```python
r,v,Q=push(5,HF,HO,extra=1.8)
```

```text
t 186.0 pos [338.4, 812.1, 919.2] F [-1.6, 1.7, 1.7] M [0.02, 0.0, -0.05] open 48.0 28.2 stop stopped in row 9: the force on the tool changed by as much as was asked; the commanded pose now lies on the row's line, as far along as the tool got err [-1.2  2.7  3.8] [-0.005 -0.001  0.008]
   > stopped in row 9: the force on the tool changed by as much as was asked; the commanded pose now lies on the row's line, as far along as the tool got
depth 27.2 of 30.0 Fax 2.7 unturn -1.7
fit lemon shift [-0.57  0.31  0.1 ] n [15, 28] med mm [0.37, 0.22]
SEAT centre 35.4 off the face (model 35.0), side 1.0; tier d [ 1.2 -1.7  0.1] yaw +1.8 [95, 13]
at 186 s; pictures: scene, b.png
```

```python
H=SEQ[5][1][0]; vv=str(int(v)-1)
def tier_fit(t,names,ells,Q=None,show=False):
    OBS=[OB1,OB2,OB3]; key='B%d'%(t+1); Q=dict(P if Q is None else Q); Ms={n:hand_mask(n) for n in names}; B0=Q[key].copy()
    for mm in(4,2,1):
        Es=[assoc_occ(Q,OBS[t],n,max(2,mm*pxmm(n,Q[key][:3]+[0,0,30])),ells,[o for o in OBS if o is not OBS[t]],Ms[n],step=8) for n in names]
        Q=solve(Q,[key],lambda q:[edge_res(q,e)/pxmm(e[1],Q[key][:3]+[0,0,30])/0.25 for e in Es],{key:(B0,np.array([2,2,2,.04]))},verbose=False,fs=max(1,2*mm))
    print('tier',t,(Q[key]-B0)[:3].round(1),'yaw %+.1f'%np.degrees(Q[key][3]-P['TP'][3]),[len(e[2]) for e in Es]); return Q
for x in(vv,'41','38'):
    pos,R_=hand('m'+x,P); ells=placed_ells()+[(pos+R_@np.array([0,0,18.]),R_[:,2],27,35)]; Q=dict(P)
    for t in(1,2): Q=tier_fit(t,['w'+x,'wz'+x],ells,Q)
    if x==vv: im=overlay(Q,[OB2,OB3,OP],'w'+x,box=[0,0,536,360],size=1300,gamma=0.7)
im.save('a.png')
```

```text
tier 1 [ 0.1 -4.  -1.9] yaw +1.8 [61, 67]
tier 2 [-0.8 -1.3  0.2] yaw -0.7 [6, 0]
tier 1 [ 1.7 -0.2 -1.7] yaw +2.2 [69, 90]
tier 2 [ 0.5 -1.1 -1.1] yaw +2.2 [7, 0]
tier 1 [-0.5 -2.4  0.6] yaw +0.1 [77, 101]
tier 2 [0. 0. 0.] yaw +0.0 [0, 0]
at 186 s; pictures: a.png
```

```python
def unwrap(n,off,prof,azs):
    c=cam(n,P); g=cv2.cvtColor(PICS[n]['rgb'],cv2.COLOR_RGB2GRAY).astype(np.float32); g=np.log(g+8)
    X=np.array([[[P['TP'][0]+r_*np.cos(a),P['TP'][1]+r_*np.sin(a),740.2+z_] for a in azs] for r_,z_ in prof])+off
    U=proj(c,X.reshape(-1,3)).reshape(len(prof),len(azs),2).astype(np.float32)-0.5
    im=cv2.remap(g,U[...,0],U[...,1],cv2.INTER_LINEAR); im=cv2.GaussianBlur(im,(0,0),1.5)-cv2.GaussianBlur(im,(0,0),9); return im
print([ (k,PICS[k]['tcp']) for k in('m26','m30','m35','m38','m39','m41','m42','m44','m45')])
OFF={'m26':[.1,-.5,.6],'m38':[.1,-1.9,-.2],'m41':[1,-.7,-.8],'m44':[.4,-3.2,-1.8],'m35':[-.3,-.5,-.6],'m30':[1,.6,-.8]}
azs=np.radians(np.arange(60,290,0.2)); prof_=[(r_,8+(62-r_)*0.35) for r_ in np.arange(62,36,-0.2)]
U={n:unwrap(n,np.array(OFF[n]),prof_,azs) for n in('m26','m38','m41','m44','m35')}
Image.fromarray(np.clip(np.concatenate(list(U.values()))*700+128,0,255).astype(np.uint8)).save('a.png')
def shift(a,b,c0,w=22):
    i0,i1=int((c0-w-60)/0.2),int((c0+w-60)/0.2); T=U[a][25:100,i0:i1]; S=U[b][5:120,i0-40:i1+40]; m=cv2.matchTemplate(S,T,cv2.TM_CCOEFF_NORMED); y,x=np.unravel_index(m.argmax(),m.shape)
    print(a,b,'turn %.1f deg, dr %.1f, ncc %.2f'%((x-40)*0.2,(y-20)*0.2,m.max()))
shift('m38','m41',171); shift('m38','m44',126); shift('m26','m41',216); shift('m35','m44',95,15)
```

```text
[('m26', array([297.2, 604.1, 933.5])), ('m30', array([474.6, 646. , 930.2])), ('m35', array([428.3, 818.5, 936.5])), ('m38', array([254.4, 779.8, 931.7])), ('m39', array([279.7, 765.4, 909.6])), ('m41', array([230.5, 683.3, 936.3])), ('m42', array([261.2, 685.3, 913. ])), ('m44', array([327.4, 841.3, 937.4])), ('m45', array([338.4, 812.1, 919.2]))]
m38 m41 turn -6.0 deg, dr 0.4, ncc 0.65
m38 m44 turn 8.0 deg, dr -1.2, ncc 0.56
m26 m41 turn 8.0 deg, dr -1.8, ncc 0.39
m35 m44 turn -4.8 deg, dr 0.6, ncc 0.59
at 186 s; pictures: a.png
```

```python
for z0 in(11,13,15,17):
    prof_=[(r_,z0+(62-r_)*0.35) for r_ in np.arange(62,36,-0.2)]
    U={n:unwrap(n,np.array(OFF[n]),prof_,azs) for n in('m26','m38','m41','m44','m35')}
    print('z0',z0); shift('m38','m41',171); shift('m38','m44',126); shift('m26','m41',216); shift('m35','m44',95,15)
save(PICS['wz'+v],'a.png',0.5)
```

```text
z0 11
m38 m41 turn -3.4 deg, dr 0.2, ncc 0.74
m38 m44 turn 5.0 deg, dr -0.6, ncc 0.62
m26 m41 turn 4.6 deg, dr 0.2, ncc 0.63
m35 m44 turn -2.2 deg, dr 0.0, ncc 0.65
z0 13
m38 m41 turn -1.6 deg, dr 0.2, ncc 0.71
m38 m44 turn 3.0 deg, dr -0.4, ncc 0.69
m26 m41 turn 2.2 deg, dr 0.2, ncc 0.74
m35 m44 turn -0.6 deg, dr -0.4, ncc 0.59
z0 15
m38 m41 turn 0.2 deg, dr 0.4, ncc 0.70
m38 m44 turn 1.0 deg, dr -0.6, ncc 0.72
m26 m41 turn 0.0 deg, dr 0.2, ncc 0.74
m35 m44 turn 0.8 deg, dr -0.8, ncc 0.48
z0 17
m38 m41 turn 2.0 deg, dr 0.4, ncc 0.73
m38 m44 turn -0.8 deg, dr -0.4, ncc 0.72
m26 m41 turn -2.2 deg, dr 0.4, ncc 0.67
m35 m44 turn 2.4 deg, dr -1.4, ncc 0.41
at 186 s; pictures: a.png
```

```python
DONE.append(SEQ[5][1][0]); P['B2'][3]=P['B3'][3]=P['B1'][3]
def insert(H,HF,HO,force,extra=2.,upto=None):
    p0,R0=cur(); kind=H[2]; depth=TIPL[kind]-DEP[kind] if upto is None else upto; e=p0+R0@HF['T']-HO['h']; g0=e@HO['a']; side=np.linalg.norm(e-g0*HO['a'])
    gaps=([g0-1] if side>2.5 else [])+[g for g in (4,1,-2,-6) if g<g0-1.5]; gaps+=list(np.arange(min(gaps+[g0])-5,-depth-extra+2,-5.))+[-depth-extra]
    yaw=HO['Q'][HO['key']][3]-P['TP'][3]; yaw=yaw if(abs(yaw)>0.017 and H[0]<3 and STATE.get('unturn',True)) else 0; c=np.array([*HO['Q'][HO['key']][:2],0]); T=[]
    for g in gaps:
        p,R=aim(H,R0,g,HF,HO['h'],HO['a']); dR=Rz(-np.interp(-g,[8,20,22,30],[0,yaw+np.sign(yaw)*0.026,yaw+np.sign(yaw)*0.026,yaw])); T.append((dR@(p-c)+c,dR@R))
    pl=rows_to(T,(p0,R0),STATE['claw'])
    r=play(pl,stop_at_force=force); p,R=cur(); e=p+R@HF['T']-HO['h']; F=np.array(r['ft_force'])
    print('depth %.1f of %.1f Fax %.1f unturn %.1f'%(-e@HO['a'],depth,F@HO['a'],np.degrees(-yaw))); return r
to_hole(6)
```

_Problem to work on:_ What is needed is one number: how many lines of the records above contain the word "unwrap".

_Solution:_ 3